Tuesday, January 19, 2010

Alzheimer’s in Haiti


from  http://www.thelastofhismind.com/wordpress/?p=679   by John Thorndike 

With this disaster in Haiti there must be elderly Alzheimer’s patients in Port-au-Prince and other towns who somehow survived the earthquake that killed their caregivers. If they haven’t died already, they could be wandering around not knowing who they are, not remembering where they live, or how to eat, or where to lie down at night to sleep. Some would be as helpless as infants—only they don’t look like infants. In a country where the most able-bodied are having a hard time getting food and water and medical care, those with dementia must be at extreme risk.
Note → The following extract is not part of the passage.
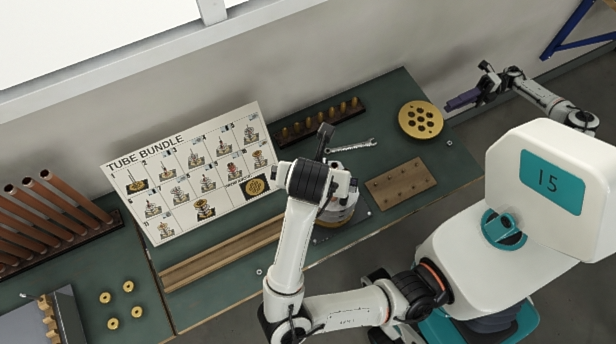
We don’t hear much about dementia in third-world countries. The U.S. has about five million Alzheimer’s patients now, with 30 million in the rest of the world. We have more than our share percentage-wise, in part because we have better reporting of medical statistics, and in part because we live longer. Long life is now that double-edged sword: the longer we live, the more likely our brains are apt to go before our bodies.
Our education about Alzheimer’s is better. We don’t call it “senility,” as we once did, and we don’t call it “tired brain,” as they do in India. There’s a near-constant outcry about the need for better medications in the U.S., for better patient care, for more help for caregivers as they look after the afflicted at home. But what did Alzheimer’s care look like in Haiti a month ago? There couldn’t have been much help from the state—and today there must be none.
Caring for my father as Alzheimer’s took him down has set up a kind of filter for me—rather like the years I spent raising my son. I became a father, I joined the vast community of parents, and now I have joined the community of those who have looked after the elderly and those with dementia. In the case of Haiti, my mind jumps to those who are lost in the midst of chaos, who could make little sense of anything even if they were still ambulatory. Infants and those in the deep reaches of Alzheimer’s are especially vulnerable populations—and on the streets of Port-au-Prince, the latter must be almost invisible.